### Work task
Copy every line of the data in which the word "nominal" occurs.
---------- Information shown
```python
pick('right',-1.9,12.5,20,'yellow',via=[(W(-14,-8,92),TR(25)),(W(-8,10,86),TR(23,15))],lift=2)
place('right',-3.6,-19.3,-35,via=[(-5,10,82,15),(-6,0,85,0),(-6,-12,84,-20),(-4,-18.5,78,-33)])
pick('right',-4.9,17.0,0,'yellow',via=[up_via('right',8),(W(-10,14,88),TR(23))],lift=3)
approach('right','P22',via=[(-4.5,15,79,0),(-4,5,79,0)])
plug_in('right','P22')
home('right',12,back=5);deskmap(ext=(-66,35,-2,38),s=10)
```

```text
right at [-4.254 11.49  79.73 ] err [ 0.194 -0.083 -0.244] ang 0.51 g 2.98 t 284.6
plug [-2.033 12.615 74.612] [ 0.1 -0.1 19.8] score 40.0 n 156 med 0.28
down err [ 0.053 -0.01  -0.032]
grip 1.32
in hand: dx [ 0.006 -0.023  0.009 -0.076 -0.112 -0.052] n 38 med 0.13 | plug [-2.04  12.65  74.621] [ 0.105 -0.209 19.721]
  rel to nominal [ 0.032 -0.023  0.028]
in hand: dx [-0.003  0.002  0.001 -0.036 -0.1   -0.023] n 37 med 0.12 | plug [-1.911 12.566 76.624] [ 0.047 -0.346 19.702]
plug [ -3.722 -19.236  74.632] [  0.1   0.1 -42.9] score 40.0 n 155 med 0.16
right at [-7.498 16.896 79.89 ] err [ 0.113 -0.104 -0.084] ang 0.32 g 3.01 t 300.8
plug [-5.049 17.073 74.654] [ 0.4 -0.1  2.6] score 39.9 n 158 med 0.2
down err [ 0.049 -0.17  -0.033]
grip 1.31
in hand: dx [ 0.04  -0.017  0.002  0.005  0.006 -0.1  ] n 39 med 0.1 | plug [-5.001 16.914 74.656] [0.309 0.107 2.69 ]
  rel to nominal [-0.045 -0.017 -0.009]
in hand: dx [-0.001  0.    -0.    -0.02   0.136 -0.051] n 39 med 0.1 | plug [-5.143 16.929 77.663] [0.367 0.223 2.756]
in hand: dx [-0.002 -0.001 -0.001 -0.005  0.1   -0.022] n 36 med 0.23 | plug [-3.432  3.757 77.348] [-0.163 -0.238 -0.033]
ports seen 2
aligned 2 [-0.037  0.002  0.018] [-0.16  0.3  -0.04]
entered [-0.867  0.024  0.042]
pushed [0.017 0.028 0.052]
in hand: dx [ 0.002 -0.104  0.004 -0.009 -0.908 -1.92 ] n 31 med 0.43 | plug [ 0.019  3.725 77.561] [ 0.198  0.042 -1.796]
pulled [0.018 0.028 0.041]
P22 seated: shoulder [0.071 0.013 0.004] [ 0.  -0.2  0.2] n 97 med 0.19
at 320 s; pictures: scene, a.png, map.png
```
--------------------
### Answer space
  rel to nominal [ 0.032 -0.023  0.028]
  rel to nominal [-0.045 -0.017 -0.009]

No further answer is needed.